Your Mind is a Fish Tank

The most gorgeous fish tank I’ve ever seen, found at Chester Zoo.

A Theory on how to be more creative, inspired by Julia Cameron's 'The Artist's Way'. Depression left my tank murky and empty. Here’s how I cleaned it, restocked it, and started creating again.

For a long time my head has felt like a dirty fish tank. Murky water. Dead fish at the bottom. Overgrown plants tangling everything together. Depression had turned my creativity stagnant. This visual hit me whilst reading The Artist’s Way.

It’s a book that guides you through a 12 week path to healing your creativity. Every day you must do morning pages and every week an Artist Date. The first aims to cleanse your mind and the latter to ‘fill the well’.

I didn't want to do an Artist Date, and add new projects, new ideas, new responsibilities to a place that frankly was an inhospitable environment. What’s the point? Anything I add would just rot in the mess.

That’s when I visualised my mind as a fish tank, and once I saw it that way, everything clicked.

The Fish Tank Theory

Your mind is a fish tank.

Picture a perfect one (or look at my favourite above). The water is clean, the fish are thriving, and the plants are vibrant. There’s variety, balance and systems to keep everything in order (filters, water changes, and a healthy population).

That’s a creative mind at peak performance:

  • Clean water = clarity, peace of mind, self-care. Thoughts move clearly without self doubt or overthinking.

  • Fish = new ideas, projects and sparks of inspiration.

  • Plants + Rocks = supportive habits, anchors and structure.

  • Filter system = Regular movement and rest to stay energised, or tools inside the tank to stop it getting murky.

  • Balanced in and out, steady flow of ideas and execution

Every time you write, design, post or perform, you take a fish out of the tank. That’s you using your creativity. If you take fish (ideas) out every single day; brainstorms, content, problem solving, projects, music, songs, posts etc, without ever refilling the tank, it’ll run dry.

If you’ve ever felt creative block, burnt out, stagnation or just ‘off’; I guarantee it’s because you didn’t look after your tank.

So, the real work of a creative isn’t only to “do the work.” It’s to care for the tank itself…

Step One: Cleaning the Tank

If your mind feels murky, you have to start here. Before you refill the tank, you need to reset the home. For me that’s:

  • Journalling daily to clear mental sludge.

  • Therapy and Reaching out to friends/family.

  • Sweat it out through exercise or saunas.

  • Relaxation through baths and early nights.
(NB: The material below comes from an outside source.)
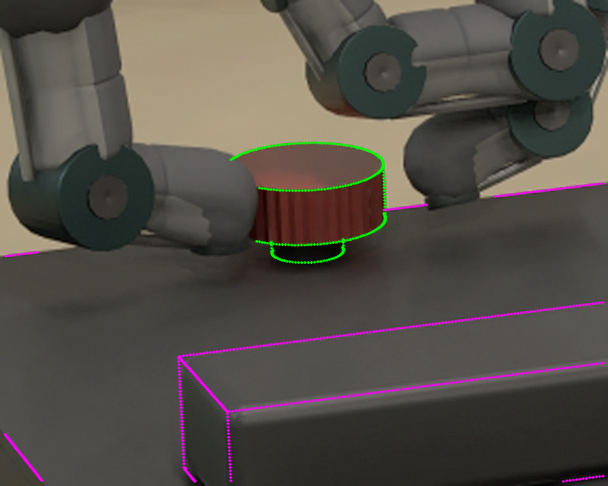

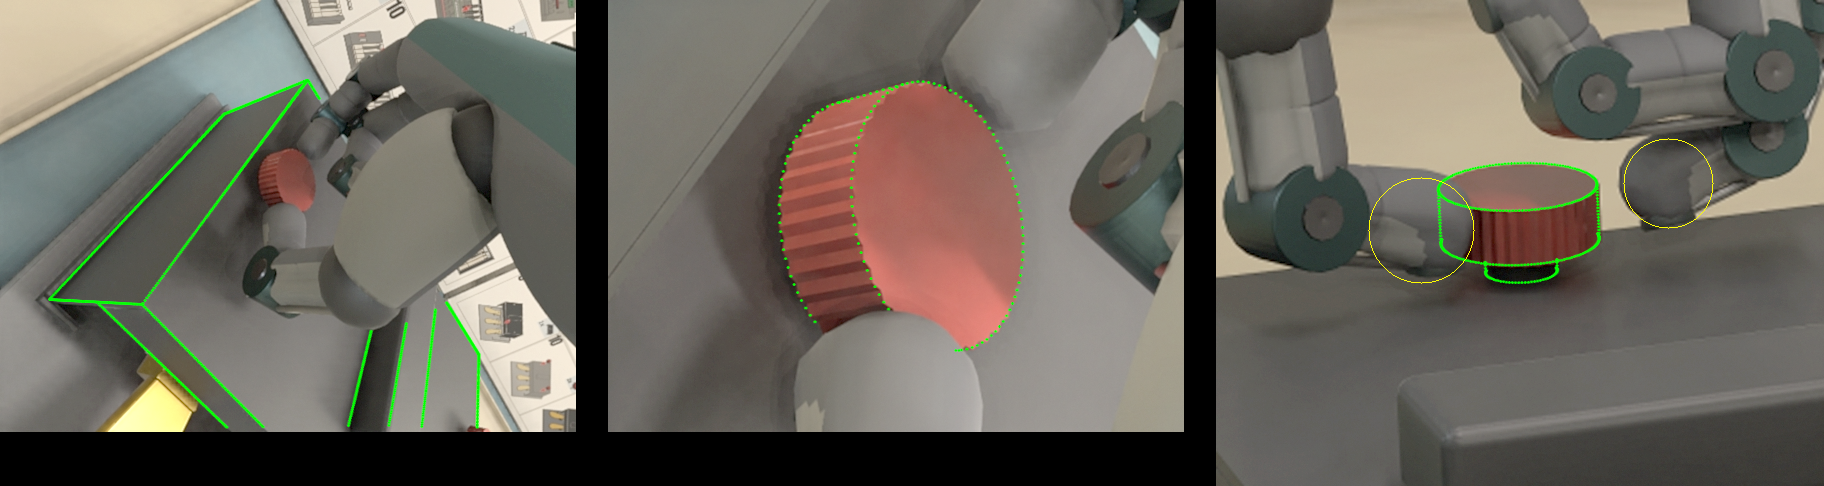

  • Nutrition to be energised.

I also decided to add something, a tool to live in the tank to help me keep it clean; medication (antidepressants) to maintain the balance of chemistry.

It’s not glamorous. It’s maintenance. But once I reframed it as “tank care,” it stopped feeling like a list of shoulds and started to feel like an act of love.

Step Two: Restock the Tank

Then comes the fun part: adding fish, and plants back in.

This is the Artist Date- time alone to feed your inner creative. It can be as small as a 20-minute walk, or as big as a solo trip. The point is to spark inspiration and restock your tank with new life.

From the small playful ideas you use once, to the big long-lasting projects. Or even the rare weird ideas that only show up once in a decade. They all matter.

Give yourself permission to play.

  • Buy something silly for your inner child (I have a remote control car)

  • Go on a colour walk, spotting only yellow things.

  • Try an art class? Dance? Pottery? Whatever you’ve always wanted to do.

  • Wander a new street, Visit a local charity shop, do something you wouldn’t usually do.

Not every fish needs to become a business plan. Some are just for swimming around, making the tank prettier. Doodle. Sing. Dance. Collect shells. A tiny fish, is still a fish.

The whole part of this process is rediscovering yourself, entertaining your soul, and doing things that feel good, or new, or uncomfortable, to grow as a person.

The Balance

Creativity isn’t just making something. It’s an ecosystem.

  • Only output? The tank empties.

  • Only input? The tank gets overcrowded.

  • Balance both, and it’s a thriving environment.

Your creativity depends on the health of your tank. So does your mindset.

Before you pressure yourself to “be more creative,” or even “be more positive” ask instead:
What does my tank need today? Cleaning or new fish?